Double-breasted suits that hark back to the 1920s have been adapted to the local context, with wool, linen and cotton used in favour of a heavier material, such as tweed. Scott & Co has 700 different types of fabrics, much of which comes from Australia.

The boutique store on University Avenue Road is tastefully designed and filled with old world charm. It even features a sliding bookshelf that leads to a ‘secret room’ changing room – it’s like something straight out of a James Bond film.

Scott & Co’s creative team is also comprised of Yin, who studied at Singapore Academy of Fine Arts and General Manager Ye Thway Aung, who was trained at Saville Row in London. The famous street is where the word ‘bespoke’ originates from and its history of top-end tailoring dates back more than 200 years.
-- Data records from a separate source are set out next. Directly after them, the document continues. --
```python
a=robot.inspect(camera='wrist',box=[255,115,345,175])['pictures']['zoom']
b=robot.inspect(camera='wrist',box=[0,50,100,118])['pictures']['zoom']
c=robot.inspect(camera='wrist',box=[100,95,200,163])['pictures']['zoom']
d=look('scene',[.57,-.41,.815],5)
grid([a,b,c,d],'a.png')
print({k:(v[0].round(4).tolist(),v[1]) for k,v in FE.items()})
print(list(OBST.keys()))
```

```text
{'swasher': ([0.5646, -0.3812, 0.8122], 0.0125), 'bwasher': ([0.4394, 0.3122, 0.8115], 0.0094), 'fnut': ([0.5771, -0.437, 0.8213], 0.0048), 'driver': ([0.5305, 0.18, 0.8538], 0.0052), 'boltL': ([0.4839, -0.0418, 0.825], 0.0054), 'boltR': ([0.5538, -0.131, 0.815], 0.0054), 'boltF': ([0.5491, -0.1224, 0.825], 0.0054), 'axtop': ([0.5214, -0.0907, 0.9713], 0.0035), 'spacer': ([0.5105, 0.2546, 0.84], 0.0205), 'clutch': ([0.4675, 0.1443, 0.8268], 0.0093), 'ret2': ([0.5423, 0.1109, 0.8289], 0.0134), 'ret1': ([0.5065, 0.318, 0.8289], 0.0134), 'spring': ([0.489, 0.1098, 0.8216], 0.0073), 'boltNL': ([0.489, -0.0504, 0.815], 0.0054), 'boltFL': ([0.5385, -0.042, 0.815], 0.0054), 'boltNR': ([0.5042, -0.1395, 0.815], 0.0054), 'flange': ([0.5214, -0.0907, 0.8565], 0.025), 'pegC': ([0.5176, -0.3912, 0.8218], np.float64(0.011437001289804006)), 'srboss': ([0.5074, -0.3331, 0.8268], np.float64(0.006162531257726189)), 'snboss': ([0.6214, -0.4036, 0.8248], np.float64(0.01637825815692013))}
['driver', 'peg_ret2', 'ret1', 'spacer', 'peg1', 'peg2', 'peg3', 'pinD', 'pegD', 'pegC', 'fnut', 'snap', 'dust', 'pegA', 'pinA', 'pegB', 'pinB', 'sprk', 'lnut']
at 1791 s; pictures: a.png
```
When asked who the world’s best dressed man is, the reply comes immediately and in virtually in unison: Prince Charles. 

“He out-dresses everyone in the Royal Family. All his clothes are tailored by Anderson Shepherd from Saville Row and his personal sense of style fits his personality perfectly,” said Ye Thway Aung, who is adamant that he dresses far better than both his sons.

Scot & Co has plans to “expand aggressively”, with trunk shows held in cities such as Mandalay, as well as launching a collaboration with Spanish shoe-maker Yanko. By the end of the year, Scot & Co will reveal its ladies corporate suit line – which will no doubt please the fussiest of dressers.